Я еще немного постоял у окна, глядя вниз на улицу, не старую и не новую московскую улицу, которую я вижу каждый день и никогда не узнаю до конца. Я глядел на кишащую машинами мостовую, на витрины и на людей, которые неожиданно возникали на тротуарах, у магазинов, у автобусов и так же внезапно исчезали, а улица все менялась и менялась, потому что каждый из них что–то давал ей и что–то уносил с собой.

Я увидел, как мой завхоз вышел из углового подъезда и остановился на краю тротуара, с основательностью периферийного жителя изучая возможности перехода через улицу. Дважды он сунулся было в этот опасный поток, но оба раза торопливо выскакивал на берег. Наконец он все же преодолел рубеж, неожиданной рысцой добежал до остановки и в порядке очереди умялся в подошедший автобус.
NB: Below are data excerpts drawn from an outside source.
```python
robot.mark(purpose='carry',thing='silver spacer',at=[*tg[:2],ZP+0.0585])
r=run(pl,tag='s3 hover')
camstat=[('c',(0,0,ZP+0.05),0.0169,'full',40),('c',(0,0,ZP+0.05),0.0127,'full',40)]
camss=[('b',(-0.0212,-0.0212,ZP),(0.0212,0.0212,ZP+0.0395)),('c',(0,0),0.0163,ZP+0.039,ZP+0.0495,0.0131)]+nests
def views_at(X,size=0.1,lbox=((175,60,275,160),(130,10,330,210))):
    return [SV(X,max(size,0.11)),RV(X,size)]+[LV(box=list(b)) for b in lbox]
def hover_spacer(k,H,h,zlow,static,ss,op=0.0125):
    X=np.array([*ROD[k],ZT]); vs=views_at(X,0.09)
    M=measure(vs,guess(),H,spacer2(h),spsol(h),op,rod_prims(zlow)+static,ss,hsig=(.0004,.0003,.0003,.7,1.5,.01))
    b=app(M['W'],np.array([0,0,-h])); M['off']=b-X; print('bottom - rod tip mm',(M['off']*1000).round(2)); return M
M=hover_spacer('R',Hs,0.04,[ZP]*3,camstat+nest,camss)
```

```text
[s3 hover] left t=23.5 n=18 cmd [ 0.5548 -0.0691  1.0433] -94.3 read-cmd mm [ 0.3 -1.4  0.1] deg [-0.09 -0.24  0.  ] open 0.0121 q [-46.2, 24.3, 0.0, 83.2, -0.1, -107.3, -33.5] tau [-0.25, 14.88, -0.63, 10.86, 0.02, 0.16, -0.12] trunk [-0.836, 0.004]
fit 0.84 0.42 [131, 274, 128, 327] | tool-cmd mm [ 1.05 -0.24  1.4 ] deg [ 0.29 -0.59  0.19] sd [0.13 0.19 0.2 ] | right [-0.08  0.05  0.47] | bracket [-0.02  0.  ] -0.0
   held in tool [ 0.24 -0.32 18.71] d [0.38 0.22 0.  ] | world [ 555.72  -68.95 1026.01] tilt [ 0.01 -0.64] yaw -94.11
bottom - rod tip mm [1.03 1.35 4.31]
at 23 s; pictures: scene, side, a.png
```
Я вспомнил все, что он мне рассказывал, что я вычитал из письма и о чем догадался сам. Пока я не слишком ясно представлял себе этого парня, главврача. Но будущий очерк я уже представлял.

Я пошел к Одинцову.

Одинцов, мой косвенный начальник, встав навстречу, некрепко, но с симпатией пожал мне руку, а другой рукой дружелюбно похлопал по плечу.

— Привет, привет, — сказал он. — Ну — живы? Здоровы?

Я сказал, что жив и здоров, что материал взял и послезавтра к концу дня сдам очерк.

— А не фельетон?

— Материал очерковый.

— Ну ничего, — сказал он. — Ваше имя и так не пропустят. Кстати, последний ваш фельетон прошел великолепно: три десятка писем за неделю. Прекрасный был фельетон, особенно финал.

Он улыбнулся, покачал головой и даже губами шевельнул, как бы вспоминая этот самый финал.